И поехал Пешехонов опять в тот Народный дом на Кронверкском, который он недавно отстаивал от пулемётчиков. А там председательствующий Авксентьев ещё с 11 часов оперировал, избирал себе десяток товарищей председателя (кандидатуры подготовлены оргбюро, и в основном видные социалисты), десяток секретарей, комиссии, – к полудню приехали два министра, вышли на сцену под аплодисменты зала. (А депутаты плохо подъезжали.) И самоуверенный красавец Чернов, не сверяясь с коллегой, пошёл на трибуну первый. Одну длинную речь он уже вчера произнёс тут на открытии съезда – а сегодня, перед теми же слушателями, был неистощим и на новую:
– …Всё, что старый строй считал человеческой пылью, поднялось под ветром негодования и гнева, а пустота, которую он устраивал вокруг себя, – свалилась на нас.
Думали, мол, ждать до Учредительного Собрания, но власть не оказалась цензовикам по плечам. И вот они вынуждены были обратиться за выручкой к Совету рабочих депутатов.
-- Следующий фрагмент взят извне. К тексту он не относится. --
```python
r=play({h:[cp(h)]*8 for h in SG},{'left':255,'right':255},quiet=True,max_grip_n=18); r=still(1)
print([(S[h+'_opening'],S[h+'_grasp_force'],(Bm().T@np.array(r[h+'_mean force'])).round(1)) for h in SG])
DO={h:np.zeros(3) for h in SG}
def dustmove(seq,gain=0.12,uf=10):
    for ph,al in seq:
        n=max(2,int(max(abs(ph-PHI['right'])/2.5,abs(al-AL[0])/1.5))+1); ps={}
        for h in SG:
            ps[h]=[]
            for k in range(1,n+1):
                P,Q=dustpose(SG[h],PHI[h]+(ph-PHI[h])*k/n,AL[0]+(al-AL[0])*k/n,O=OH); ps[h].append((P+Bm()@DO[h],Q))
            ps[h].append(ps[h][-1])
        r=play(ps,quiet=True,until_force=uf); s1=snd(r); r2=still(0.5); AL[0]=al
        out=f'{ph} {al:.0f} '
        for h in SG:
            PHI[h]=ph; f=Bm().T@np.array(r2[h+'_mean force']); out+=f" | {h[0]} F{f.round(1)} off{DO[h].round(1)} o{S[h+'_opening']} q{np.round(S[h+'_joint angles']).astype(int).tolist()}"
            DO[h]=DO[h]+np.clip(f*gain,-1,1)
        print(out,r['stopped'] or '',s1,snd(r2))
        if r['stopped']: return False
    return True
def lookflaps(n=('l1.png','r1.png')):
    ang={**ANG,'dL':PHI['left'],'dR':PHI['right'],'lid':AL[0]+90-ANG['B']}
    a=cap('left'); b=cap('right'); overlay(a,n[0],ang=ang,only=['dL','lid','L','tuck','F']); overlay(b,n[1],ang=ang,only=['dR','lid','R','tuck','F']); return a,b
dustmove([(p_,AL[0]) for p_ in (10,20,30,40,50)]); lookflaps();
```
Сам звук голоса был природно красив, а ещё он выделывал им рулады:
– Если была бы возможность – организованная трудовая демократия и теперь предпочла бы отдалить момент вступления в правительство. И вот я ставлю перед вами вопрос: должны ли социалисты, которые пользуются вашим доверием, – должны ли мы взять в наши крепкие руки устроение российской жизни? Разумеется, все наши силы мы поставим на карту, на служение этому делу – устроить наследство, разорённое имение, которое до сих пор было романовской вотчиной, а теперь наша любимая дорогая родина. И если вы решите этот вопрос положительно – только тогда мы пойдём к власти.
И голос с места:
– Даём вам наше благословение!
Да только беда, что всё это декламация: вхождение в правительство решено на Исполкоме ещё четыре дня назад, и само правительство составлено окончательно сегодня ночью, и всей этой части красивой речи Чернов мог и не говорить. С озабоченностью присматривался Пешехонов к нему. Слава его в эсеровских кругах была огромна, а человек он был заграничный, да и очень литературный. Литературный, конечно, был и Пешехонов, но воспитан на зорком Глебе Успенском, а Чернов – на красных крыльях Интернационала и Циммервальда, – и как вот он сейчас практически вывернется с землёй? В те счастливые мечтательные годы все мы, и даже наши лучшие умы, произнося «отчуждение земель», «передача всей земли крестьянству», – никто никогда, ни практики, ни теоретики безпечно не подсчитывали: а сколько же в России удобной земли, какая ещё не у крестьян? – и оказалось: всего-то четвёртая часть!.. А как её разделить, неравно разбросанную, между неравными жаждами краёв и губерний, – и сколько же достанется на едока? Только в самые последние месяцы стали смущённо не находить этой вожделенной земли, подбираться к ответу: «достанется на едока с гулькин нос». И как раз сегодня даже «Известия» Совета, значит прямо для народного читателя, вынуждены опубликовать и этот расчёт, и этот вывод: «Не будет земельного запаса для того, чтобы наделить всех желающих по трудовой норме». Напечатано! – но малограмотные миллионы ещё когда это прочтут и поймут? – а что тогда поднимется?